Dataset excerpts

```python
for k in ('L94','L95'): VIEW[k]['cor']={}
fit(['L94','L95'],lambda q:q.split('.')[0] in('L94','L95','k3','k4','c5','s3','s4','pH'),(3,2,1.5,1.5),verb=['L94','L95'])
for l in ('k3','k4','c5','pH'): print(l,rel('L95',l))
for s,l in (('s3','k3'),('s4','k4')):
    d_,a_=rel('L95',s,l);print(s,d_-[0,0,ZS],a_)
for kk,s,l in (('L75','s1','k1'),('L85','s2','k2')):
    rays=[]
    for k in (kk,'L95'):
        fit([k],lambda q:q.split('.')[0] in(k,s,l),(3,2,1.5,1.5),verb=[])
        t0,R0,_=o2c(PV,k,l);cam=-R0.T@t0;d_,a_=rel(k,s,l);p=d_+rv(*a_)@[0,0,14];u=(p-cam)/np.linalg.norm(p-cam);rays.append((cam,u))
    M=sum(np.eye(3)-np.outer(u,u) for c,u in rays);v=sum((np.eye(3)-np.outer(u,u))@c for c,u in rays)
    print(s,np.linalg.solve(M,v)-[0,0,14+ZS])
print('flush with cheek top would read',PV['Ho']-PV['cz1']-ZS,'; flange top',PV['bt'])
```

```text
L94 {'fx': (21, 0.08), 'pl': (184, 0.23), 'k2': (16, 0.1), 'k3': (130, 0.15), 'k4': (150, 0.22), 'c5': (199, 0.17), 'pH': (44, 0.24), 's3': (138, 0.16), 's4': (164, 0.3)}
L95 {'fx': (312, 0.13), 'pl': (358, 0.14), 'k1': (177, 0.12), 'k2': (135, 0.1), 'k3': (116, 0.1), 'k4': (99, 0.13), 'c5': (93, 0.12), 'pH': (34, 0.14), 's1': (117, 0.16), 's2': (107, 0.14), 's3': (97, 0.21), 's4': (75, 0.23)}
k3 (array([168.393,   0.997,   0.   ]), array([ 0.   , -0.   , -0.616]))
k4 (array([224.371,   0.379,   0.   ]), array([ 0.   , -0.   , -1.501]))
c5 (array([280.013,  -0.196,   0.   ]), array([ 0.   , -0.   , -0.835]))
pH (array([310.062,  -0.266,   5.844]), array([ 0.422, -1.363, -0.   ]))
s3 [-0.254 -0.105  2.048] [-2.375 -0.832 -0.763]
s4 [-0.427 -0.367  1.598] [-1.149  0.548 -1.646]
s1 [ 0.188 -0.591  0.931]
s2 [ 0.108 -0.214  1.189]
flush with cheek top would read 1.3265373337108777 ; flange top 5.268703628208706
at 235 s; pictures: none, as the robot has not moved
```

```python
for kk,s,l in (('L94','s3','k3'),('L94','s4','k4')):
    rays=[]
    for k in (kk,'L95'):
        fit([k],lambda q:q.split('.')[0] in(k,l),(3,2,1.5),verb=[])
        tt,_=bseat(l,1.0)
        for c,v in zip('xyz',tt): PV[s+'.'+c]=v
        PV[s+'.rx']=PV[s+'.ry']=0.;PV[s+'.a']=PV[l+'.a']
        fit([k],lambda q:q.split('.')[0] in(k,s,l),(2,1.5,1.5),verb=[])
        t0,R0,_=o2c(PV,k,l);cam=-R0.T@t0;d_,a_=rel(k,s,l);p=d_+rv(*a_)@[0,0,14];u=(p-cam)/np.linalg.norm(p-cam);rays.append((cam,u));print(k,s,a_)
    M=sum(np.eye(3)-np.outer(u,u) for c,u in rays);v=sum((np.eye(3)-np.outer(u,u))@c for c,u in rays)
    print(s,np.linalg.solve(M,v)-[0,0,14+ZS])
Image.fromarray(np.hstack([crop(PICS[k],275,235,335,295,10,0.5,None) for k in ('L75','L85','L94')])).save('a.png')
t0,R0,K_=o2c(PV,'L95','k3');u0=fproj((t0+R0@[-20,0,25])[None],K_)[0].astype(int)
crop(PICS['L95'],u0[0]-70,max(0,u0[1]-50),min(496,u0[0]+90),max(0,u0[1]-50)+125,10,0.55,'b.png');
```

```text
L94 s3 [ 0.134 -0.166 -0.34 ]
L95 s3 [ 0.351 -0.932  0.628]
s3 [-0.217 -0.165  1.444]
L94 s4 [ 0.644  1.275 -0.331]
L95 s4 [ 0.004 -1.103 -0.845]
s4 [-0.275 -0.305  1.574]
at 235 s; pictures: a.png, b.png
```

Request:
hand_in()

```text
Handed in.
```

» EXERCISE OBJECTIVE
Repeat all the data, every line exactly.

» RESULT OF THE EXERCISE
```python
for k in ('L94','L95'): VIEW[k]['cor']={}
fit(['L94','L95'],lambda q:q.split('.')[0] in('L94','L95','k3','k4','c5','s3','s4','pH'),(3,2,1.5,1.5),verb=['L94','L95'])
for l in ('k3','k4','c5','pH'): print(l,rel('L95',l))
for s,l in (('s3','k3'),('s4','k4')):
    d_,a_=rel('L95',s,l);print(s,d_-[0,0,ZS],a_)
for kk,s,l in (('L75','s1','k1'),('L85','s2','k2')):
    rays=[]
    for k in (kk,'L95'):
        fit([k],lambda q:q.split('.')[0] in(k,s,l),(3,2,1.5,1.5),verb=[])
        t0,R0,_=o2c(PV,k,l);cam=-R0.T@t0;d_,a_=rel(k,s,l);p=d_+rv(*a_)@[0,0,14];u=(p-cam)/np.linalg.norm(p-cam);rays.append((cam,u))
    M=sum(np.eye(3)-np.outer(u,u) for c,u in rays);v=sum((np.eye(3)-np.outer(u,u))@c for c,u in rays)
    print(s,np.linalg.solve(M,v)-[0,0,14+ZS])
print('flush with cheek top would read',PV['Ho']-PV['cz1']-ZS,'; flange top',PV['bt'])
```

```text
L94 {'fx': (21, 0.08), 'pl': (184, 0.23), 'k2': (16, 0.1), 'k3': (130, 0.15), 'k4': (150, 0.22), 'c5': (199, 0.17), 'pH': (44, 0.24), 's3': (138, 0.16), 's4': (164, 0.3)}
L95 {'fx': (312, 0.13), 'pl': (358, 0.14), 'k1': (177, 0.12), 'k2': (135, 0.1), 'k3': (116, 0.1), 'k4': (99, 0.13), 'c5': (93, 0.12), 'pH': (34, 0.14), 's1': (117, 0.16), 's2': (107, 0.14), 's3': (97, 0.21), 's4': (75, 0.23)}
k3 (array([168.393,   0.997,   0.   ]), array([ 0.   , -0.   , -0.616]))
k4 (array([224.371,   0.379,   0.   ]), array([ 0.   , -0.   , -1.501]))
c5 (array([280.013,  -0.196,   0.   ]), array([ 0.   , -0.   , -0.835]))
pH (array([310.062,  -0.266,   5.844]), array([ 0.422, -1.363, -0.   ]))
s3 [-0.254 -0.105  2.048] [-2.375 -0.832 -0.763]
s4 [-0.427 -0.367  1.598] [-1.149  0.548 -1.646]
s1 [ 0.188 -0.591  0.931]
s2 [ 0.108 -0.214  1.189]
flush with cheek top would read 1.3265373337108777 ; flange top 5.268703628208706
at 235 s; pictures: none, as the robot has not moved
```

```python
for kk,s,l in (('L94','s3','k3'),('L94','s4','k4')):
    rays=[]
    for k in (kk,'L95'):
        fit([k],lambda q:q.split('.')[0] in(k,l),(3,2,1.5),verb=[])
        tt,_=bseat(l,1.0)
        for c,v in zip('xyz',tt): PV[s+'.'+c]=v
        PV[s+'.rx']=PV[s+'.ry']=0.;PV[s+'.a']=PV[l+'.a']
        fit([k],lambda q:q.split('.')[0] in(k,s,l),(2,1.5,1.5),verb=[])
        t0,R0,_=o2c(PV,k,l);cam=-R0.T@t0;d_,a_=rel(k,s,l);p=d_+rv(*a_)@[0,0,14];u=(p-cam)/np.linalg.norm(p-cam);rays.append((cam,u));print(k,s,a_)
    M=sum(np.eye(3)-np.outer(u,u) for c,u in rays);v=sum((np.eye(3)-np.outer(u,u))@c for c,u in rays)
    print(s,np.linalg.solve(M,v)-[0,0,14+ZS])
Image.fromarray(np.hstack([crop(PICS[k],275,235,335,295,10,0.5,None) for k in ('L75','L85','L94')])).save('a.png')
t0,R0,K_=o2c(PV,'L95','k3');u0=fproj((t0+R0@[-20,0,25])[None],K_)[0].astype(int)
crop(PICS['L95'],u0[0]-70,max(0,u0[1]-50),min(496,u0[0]+90),max(0,u0[1]-50)+125,10,0.55,'b.png');
```

```text
L94 s3 [ 0.134 -0.166 -0.34 ]
L95 s3 [ 0.351 -0.932  0.628]
s3 [-0.217 -0.165  1.444]
L94 s4 [ 0.644  1.275 -0.331]
L95 s4 [ 0.004 -1.103 -0.845]
s4 [-0.275 -0.305  1.574]
at 235 s; pictures: a.png, b.png
```

Request:
hand_in()

```text
Handed in.
```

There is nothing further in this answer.